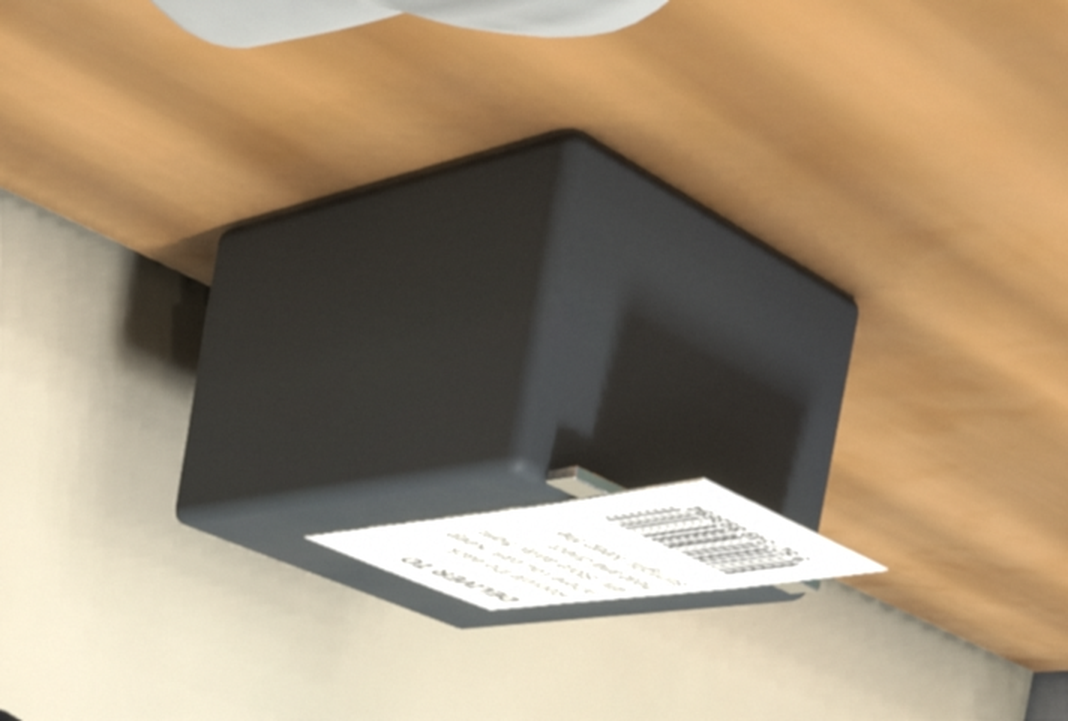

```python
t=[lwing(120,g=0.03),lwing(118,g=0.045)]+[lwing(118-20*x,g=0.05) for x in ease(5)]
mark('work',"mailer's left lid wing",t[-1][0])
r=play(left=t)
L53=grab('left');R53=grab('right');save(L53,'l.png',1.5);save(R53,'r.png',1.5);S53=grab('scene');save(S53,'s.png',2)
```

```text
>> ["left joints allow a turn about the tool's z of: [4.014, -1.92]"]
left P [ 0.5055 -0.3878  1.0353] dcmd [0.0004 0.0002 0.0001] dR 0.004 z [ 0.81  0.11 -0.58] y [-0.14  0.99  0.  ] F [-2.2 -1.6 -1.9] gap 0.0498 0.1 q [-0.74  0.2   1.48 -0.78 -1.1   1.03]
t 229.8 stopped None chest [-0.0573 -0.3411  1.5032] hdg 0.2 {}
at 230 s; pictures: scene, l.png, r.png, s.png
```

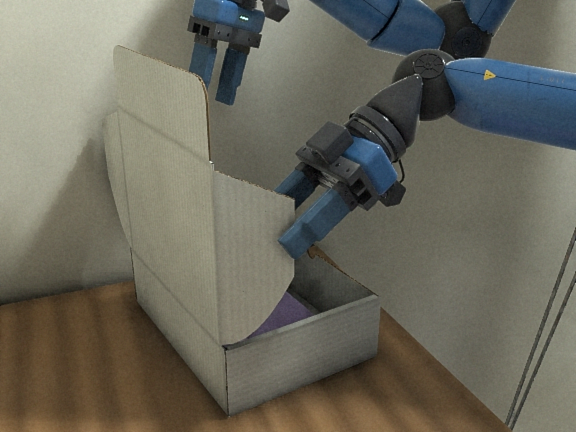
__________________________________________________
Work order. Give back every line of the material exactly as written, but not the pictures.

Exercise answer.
```python
t=[lwing(120,g=0.03),lwing(118,g=0.045)]+[lwing(118-20*x,g=0.05) for x in ease(5)]
mark('work',"mailer's left lid wing",t[-1][0])
r=play(left=t)
L53=grab('left');R53=grab('right');save(L53,'l.png',1.5);save(R53,'r.png',1.5);S53=grab('scene');save(S53,'s.png',2)
```

```text
>> ["left joints allow a turn about the tool's z of: [4.014, -1.92]"]
left P [ 0.5055 -0.3878  1.0353] dcmd [0.0004 0.0002 0.0001] dR 0.004 z [ 0.81  0.11 -0.58] y [-0.14  0.99  0.  ] F [-2.2 -1.6 -1.9] gap 0.0498 0.1 q [-0.74  0.2   1.48 -0.78 -1.1   1.03]
t 229.8 stopped None chest [-0.0573 -0.3411  1.5032] hdg 0.2 {}
at 230 s; pictures: scene, l.png, r.png, s.png
```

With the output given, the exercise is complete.